🤖 AI Summary
To address the poor robustness of existing watermarking methods against fine-tuning and knowledge distillation—and the inability of fingerprinting techniques to provide provable ownership—in large language model (LLM) intellectual property protection, this paper proposes a subspace-anchored watermarking framework. It is the first to embed multi-bit signatures into orthogonal subspaces of model hidden-layer representations, enabling verifiable watermark detection under both white-box and black-box settings via anchor-sample-driven subspace alignment and orthogonal vector encoding. The method achieves high imperceptibility, strong robustness, and minimal degradation in model functionality. Extensive experiments across six mainstream LLMs and multiple benchmarks demonstrate its superiority over 11 state-of-the-art baselines, achieving high watermark accuracy and maintaining reliable detection performance under diverse adversarial attacks, including knowledge distillation and fine-tuning.
📝 Abstract
Large language models (LLMs) have achieved remarkable success across a wide range of natural language processing tasks, demonstrating human-level performance in text generation, reasoning, and question answering. However, training such models requires substantial computational resources, large curated datasets, and sophisticated alignment procedures. As a result, they constitute highly valuable intellectual property (IP) assets that warrant robust protection mechanisms. Existing IP protection approaches suffer from critical limitations. Model fingerprinting techniques can identify model architectures but fail to establish ownership of specific model instances. In contrast, traditional backdoor-based watermarking methods embed behavioral anomalies that can be easily removed through common post-processing operations such as fine-tuning or knowledge distillation. We propose SEAL, a subspace-anchored watermarking framework that embeds multi-bit signatures directly into the model's latent representational space, supporting both white-box and black-box verification scenarios. Our approach leverages model editing techniques to align the hidden representations of selected anchor samples with predefined orthogonal bit vectors.

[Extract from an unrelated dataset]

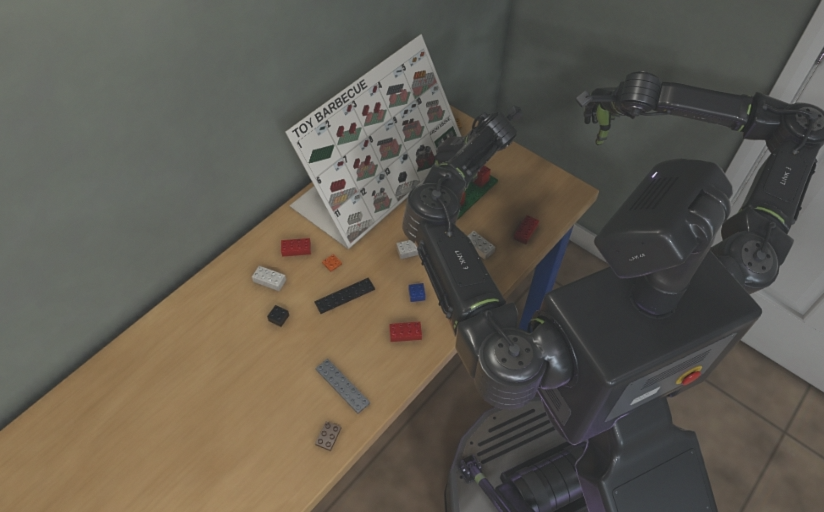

This alignment embeds the watermark while preserving the model's original factual predictions, rendering the watermark functionally harmless and stealthy. We conduct comprehensive experiments on multiple benchmark datasets and six prominent LLMs, comparing SEAL with 11 existing fingerprinting and watermarking methods to demonstrate its superior effectiveness, fidelity, efficiency, and robustness. Furthermore, we evaluate SEAL under potential knowledgeable attacks and show that it maintains strong verification performance even when adversaries possess knowledge of the watermarking mechanism and the embedded signatures.